Monday, August 15, 2022

Setting My Clock

“Redeeming the time because the days are evil.” I believe I was asked to memorize that verse three times as a kid. I liked it because it was straightforward and easy to remember. I also have a deep-seated instinct to fill in nooks and crannies of all kinds, and this verse is an open invitation to do what I love. I wish I would have understood that way back when.

I had the great honor to have been born a woman. I’ve always loved my gender even though it meant a lot of doors were closed for me, closed so firmly they didn’t seem to exist. Doors of leadership, doors to professional work, doors to achievement, were all if not outright denied were hidden, buried under rhetoric and dogma. Every day I make new discoveries about how wrong that ancient way of thinking is and also how much I can truly do. My given agenda, anchored in the house with my children is giving way to my inner longings that have been so long denied. As they grow up and leave me this life I couldn’t have is becoming possible. I suppose it was always possible, but it didn’t seem that way to me.
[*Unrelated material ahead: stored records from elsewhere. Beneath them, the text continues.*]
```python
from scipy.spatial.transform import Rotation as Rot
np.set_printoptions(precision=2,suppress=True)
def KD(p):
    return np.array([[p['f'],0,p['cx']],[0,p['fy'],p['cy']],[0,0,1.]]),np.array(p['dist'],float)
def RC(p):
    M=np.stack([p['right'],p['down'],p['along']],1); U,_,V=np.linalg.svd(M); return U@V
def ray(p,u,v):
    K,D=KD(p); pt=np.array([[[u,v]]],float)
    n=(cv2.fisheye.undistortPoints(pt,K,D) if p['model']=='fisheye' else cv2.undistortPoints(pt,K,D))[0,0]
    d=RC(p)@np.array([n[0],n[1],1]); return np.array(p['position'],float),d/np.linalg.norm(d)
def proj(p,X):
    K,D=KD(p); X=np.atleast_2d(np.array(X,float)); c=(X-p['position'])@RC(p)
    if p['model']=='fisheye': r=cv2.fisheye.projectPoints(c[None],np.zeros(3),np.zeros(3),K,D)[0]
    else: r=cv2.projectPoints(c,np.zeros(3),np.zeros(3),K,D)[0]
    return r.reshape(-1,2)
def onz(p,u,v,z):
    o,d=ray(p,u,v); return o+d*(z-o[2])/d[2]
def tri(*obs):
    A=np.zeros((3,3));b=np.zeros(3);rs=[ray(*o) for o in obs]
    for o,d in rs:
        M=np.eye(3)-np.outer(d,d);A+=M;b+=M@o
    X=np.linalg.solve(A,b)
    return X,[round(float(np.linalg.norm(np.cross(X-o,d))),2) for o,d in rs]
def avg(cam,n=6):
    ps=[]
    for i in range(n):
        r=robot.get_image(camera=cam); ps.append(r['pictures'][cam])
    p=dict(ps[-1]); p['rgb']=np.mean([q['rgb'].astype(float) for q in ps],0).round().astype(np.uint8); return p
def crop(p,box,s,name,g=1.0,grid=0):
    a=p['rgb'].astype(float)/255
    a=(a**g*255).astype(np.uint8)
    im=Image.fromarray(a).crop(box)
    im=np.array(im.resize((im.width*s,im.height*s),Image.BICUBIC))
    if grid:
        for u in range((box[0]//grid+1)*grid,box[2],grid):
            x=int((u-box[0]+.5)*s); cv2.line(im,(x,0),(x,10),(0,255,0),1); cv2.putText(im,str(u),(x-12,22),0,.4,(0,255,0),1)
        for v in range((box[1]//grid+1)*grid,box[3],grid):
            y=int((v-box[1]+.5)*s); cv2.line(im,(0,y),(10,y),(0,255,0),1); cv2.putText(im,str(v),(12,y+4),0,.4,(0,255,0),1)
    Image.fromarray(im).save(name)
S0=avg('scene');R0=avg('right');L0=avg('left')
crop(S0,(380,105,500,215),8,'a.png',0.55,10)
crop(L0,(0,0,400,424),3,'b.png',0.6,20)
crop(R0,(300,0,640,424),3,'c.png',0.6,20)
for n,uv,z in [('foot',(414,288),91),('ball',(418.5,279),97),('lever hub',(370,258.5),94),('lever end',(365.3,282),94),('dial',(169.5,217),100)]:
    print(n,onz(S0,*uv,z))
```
Thanks to Haruki Murakami I have learned to respect my work and the time it takes. I’m meeting goals as a novelist and as the creator of curriculum. My mindset that those pursuits were for my “spare time” is flipping as the time in my office is becoming my true work. No, I’m not getting up at five, but I am using time to meet my agenda, and that’s a new gift. Around it are coming other priorities that were squelched by someone else who didn’t know or understand me. Saturday is for odds and ends work. Sunday is for rest. I haven’t figured it out yet, but I’d like to go to church more. I need a day where pizza is guaranteed. The discoveries are numerous and fun.